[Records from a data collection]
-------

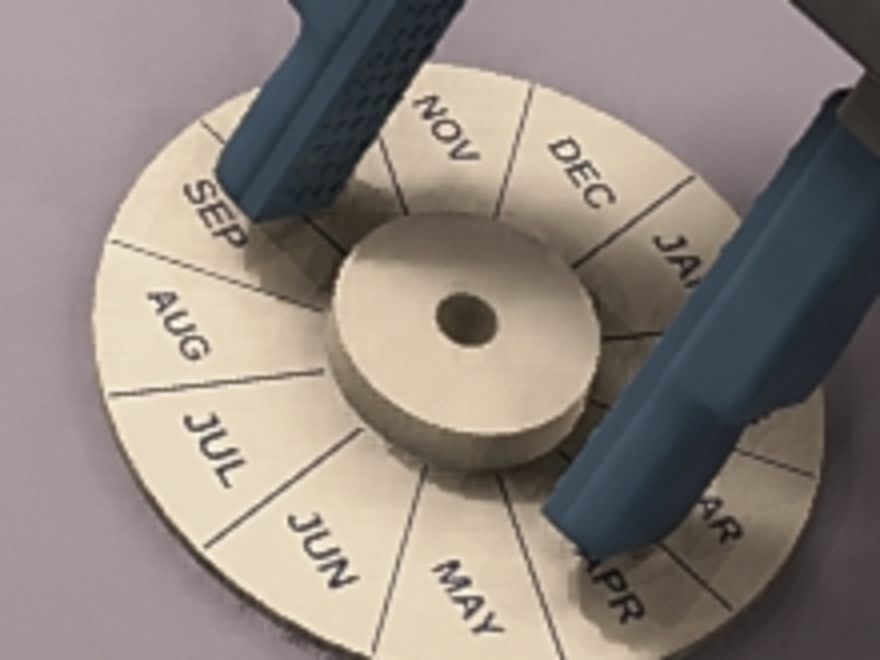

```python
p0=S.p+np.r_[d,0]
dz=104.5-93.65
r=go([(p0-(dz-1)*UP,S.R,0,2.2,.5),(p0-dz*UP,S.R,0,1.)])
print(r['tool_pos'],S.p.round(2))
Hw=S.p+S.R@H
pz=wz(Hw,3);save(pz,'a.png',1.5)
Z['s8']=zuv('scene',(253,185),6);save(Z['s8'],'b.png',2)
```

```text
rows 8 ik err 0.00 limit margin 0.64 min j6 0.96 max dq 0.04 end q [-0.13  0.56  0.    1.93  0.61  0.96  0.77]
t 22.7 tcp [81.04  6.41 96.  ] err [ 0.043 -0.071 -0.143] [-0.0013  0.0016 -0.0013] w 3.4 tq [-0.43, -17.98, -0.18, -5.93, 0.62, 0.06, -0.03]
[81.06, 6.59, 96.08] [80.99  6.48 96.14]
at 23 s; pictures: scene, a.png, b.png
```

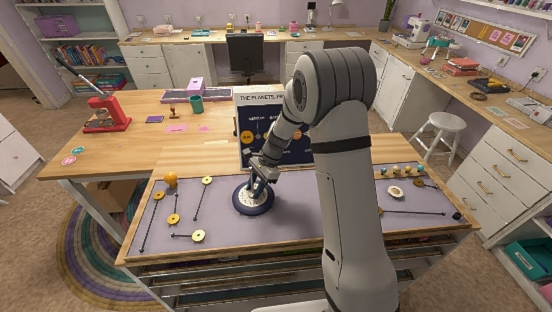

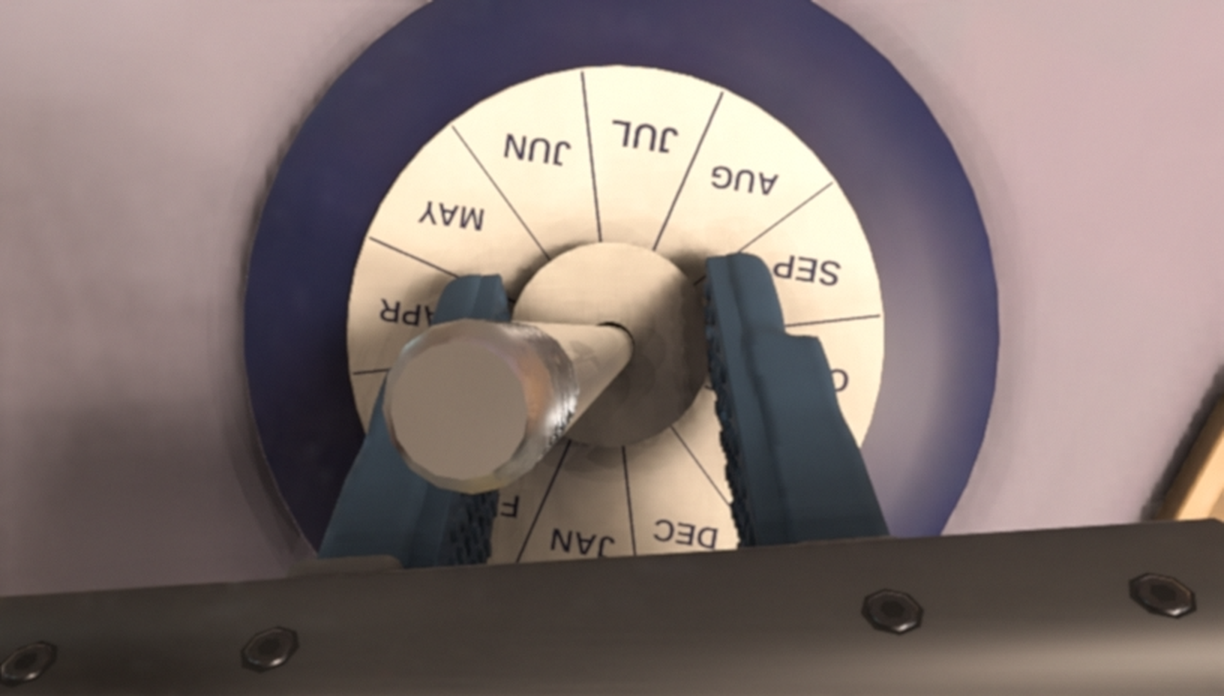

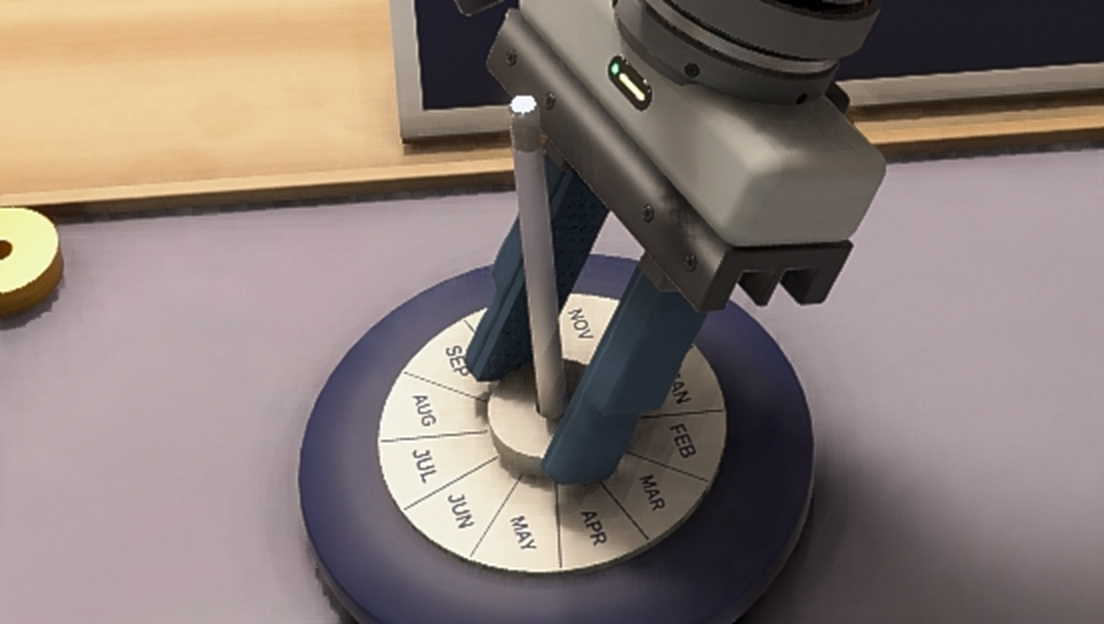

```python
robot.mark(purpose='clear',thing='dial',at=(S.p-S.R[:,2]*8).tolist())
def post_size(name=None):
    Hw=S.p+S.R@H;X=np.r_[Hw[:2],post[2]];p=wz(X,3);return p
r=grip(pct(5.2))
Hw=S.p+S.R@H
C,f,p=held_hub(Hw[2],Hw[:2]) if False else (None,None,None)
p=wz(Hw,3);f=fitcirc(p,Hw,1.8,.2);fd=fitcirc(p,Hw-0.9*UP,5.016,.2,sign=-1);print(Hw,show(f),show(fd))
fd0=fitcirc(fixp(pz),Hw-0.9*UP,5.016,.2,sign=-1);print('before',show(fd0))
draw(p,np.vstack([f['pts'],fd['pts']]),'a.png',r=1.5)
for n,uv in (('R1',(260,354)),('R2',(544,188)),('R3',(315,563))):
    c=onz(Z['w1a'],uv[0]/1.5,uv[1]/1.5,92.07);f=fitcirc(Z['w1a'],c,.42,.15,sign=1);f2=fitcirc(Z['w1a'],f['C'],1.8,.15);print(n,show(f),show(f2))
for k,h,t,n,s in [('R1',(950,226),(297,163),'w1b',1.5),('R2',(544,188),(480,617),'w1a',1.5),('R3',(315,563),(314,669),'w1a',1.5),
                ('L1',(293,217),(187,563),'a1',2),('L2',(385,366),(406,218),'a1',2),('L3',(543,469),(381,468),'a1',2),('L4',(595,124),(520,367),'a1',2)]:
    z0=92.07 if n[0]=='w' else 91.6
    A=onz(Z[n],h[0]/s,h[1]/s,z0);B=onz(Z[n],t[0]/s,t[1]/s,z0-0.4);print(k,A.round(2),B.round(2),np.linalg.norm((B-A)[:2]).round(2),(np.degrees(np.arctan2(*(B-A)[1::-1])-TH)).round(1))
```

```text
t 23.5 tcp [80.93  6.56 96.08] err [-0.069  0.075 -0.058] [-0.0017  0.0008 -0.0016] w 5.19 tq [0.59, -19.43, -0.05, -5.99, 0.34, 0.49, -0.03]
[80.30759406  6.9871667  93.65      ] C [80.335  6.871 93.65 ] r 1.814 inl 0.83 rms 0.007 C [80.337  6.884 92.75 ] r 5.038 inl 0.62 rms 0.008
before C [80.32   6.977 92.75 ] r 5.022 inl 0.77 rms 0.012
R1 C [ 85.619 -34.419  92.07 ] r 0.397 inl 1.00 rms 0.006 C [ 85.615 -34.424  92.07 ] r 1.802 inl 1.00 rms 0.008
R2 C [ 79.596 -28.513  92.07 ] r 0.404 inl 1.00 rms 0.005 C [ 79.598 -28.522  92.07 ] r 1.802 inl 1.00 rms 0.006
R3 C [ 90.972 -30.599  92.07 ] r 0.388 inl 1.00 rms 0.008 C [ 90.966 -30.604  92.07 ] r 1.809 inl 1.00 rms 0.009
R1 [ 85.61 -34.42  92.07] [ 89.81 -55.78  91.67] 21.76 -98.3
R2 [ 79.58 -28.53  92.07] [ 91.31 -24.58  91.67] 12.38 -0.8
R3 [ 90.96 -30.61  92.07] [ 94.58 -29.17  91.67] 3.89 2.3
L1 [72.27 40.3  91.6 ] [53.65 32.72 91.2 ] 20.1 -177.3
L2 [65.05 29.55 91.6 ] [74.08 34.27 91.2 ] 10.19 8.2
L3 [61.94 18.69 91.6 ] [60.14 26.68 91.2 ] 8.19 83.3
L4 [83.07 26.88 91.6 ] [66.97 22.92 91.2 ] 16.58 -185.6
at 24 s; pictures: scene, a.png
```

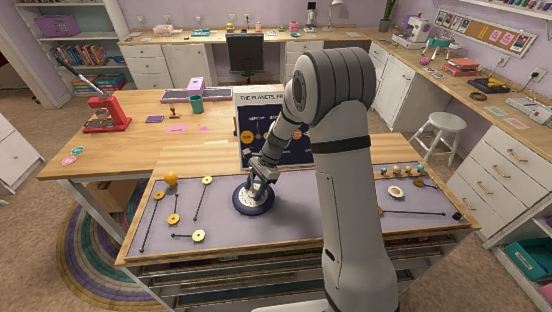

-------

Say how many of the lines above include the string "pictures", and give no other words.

2